The North Carolina Supreme Court has never waded in on this precise issue. In one case, decided after Teague, the Supreme Court appeared to endorse the Court of Appeals’s broad interpretation of § 75-16, but that decision did not address indirect-purchaser standing in an antitrust case.

Carolinas HealthCare argued that the individual plaintiffs lacked standing because the insurers, not Carolinas HealthCare, set the prices for their insurance policies. Carolinas HealthCare argued that the plaintiffs could not demonstrate that the anti-steering provisions caused higher insurance premiums; in turn, any injury allegedly caused to the insureds was too speculative to convey standing.

The Business Court Rejects that the Alleged Injury to Insureds Is Too Speculative

Judge Robinson rejected Carolinas HealthCare’s argument.
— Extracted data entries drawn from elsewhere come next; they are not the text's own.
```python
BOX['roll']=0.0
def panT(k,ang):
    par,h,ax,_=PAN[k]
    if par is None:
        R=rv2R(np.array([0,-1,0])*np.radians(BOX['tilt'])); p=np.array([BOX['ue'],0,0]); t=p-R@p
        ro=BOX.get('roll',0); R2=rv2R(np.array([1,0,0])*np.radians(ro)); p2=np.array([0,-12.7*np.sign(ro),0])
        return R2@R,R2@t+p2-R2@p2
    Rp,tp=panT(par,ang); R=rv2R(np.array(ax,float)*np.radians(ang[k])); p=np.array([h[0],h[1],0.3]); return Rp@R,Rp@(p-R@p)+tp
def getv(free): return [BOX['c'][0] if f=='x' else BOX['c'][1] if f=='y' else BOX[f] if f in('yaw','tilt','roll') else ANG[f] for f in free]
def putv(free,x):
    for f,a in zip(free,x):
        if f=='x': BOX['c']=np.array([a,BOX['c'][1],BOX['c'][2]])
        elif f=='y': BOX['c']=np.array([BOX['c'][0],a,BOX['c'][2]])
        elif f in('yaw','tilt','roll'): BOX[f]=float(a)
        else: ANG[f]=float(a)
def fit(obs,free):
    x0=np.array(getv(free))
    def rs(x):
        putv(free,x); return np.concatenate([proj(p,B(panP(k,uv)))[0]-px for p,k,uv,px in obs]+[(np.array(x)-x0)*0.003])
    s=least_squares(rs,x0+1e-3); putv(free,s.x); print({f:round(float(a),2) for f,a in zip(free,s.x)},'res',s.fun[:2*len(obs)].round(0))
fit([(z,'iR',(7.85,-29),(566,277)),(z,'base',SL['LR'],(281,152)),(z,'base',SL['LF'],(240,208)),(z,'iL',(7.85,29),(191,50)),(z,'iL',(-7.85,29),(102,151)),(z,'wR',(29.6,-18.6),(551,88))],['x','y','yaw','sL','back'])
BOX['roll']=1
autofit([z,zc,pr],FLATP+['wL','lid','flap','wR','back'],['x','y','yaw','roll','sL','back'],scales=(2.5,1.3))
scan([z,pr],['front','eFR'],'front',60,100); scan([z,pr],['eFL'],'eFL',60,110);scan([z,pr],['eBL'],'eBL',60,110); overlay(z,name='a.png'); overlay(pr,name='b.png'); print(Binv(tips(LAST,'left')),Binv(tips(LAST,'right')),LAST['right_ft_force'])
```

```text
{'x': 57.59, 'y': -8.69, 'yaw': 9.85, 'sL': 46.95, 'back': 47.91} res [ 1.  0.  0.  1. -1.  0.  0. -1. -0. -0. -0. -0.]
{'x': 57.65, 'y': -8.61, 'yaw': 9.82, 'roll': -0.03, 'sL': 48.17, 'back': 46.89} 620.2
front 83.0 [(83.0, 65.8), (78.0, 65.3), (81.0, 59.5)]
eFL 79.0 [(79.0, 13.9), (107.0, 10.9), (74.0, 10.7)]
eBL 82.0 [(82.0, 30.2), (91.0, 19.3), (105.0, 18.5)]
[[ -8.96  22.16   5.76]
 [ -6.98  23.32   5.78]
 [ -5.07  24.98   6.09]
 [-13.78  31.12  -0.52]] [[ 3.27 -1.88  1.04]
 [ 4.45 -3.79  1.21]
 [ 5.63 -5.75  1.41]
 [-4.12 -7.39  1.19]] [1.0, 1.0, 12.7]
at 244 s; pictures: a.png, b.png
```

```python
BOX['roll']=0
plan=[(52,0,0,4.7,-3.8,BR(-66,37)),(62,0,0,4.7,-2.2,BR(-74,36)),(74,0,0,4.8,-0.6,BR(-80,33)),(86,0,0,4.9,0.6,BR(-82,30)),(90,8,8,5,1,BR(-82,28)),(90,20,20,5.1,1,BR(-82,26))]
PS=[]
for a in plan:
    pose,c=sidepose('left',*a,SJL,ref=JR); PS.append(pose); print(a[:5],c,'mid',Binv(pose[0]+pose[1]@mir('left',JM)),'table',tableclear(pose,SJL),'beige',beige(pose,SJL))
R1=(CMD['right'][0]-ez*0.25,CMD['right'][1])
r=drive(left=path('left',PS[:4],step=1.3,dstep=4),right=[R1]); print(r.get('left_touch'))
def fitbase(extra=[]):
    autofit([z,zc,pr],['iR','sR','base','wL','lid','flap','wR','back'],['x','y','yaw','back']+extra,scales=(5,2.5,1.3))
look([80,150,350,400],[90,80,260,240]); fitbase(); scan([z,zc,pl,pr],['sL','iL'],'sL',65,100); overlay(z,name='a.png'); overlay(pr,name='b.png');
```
He determined that Teague is controlling precedent and that Teague did not require the plaintiffs “at the pleading stage to prove a causal chain between the Hospital’s challenged conduct and [p]laintiffs’ alleged injury.” Judge Robinson also expressly rejected the applicability of the Business Court’s prior multi-factor standing test. He also noted that the North Carolina Supreme Court has not spoken on the precise issue of indirect-purchaser standing.

Judge Robinson expressed concern, however, that healthcare and the health insurance industry are very important to society and the economy. He recognized that, even though the plaintiffs adequately pleaded standing, they would ultimately have to prove injury-in-fact and causation. Judge Robinson speculated that such an undertaking would involve burdensome, time-consuming, and expensive discovery.

In light of his concerns, Judge Robinson took the extraordinary step of encouraging Carolinas HealthCare to seek immediate review of his decision to the North Carolina Supreme Court. He went so far as to offer that he would stay all trial-court proceedings while the Supreme Court considered the appeal.

Judge Robinson’s decision is certainly not the last word on indirect-purchaser standing. Whether the North Carolina Supreme Court will weigh in now, or somewhere down the line, is anyone’s guess. As of the time that this post went to press, Carolinas HealthCare had not noticed an appeal or applied for a writ to the Supreme Court to hear the case interlocutory. The time for Carolinas HealthCare to do so, however, has not yet run.